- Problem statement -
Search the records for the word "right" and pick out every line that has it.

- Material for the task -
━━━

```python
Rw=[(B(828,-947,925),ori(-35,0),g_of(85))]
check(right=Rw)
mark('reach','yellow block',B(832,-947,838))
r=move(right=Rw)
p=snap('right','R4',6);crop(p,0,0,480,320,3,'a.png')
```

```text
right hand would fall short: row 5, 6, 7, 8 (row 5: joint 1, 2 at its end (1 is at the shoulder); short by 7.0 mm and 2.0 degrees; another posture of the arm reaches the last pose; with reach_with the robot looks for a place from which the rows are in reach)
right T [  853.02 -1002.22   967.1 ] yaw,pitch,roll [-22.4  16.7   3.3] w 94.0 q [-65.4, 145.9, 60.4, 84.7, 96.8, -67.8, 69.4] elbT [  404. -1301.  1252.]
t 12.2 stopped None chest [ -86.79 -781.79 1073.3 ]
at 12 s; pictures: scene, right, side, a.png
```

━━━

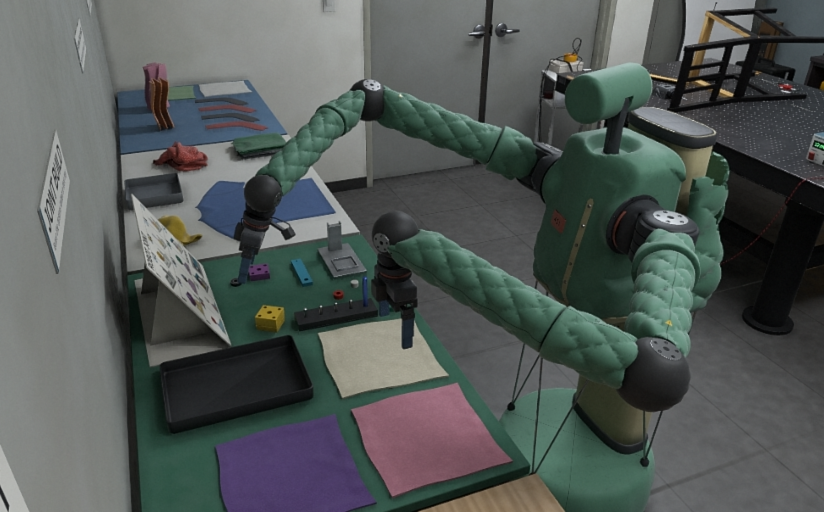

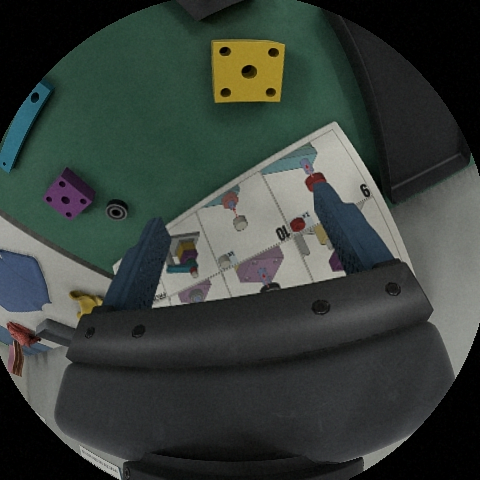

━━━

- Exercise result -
check(right=Rw)
r=move(right=Rw)
p=snap('right','R4',6);crop(p,0,0,480,320,3,'a.png')
right hand would fall short: row 5, 6, 7, 8 (row 5: joint 1, 2 at its end (1 is at the shoulder); short by 7.0 mm and 2.0 degrees; another posture of the arm reaches the last pose; with reach_with the robot looks for a place from which the rows are in reach)
right T [  853.02 -1002.22   967.1 ] yaw,pitch,roll [-22.4  16.7   3.3] w 94.0 q [-65.4, 145.9, 60.4, 84.7, 96.8, -67.8, 69.4] elbT [  404. -1301.  1252.]
at 12 s; pictures: scene, right, side, a.png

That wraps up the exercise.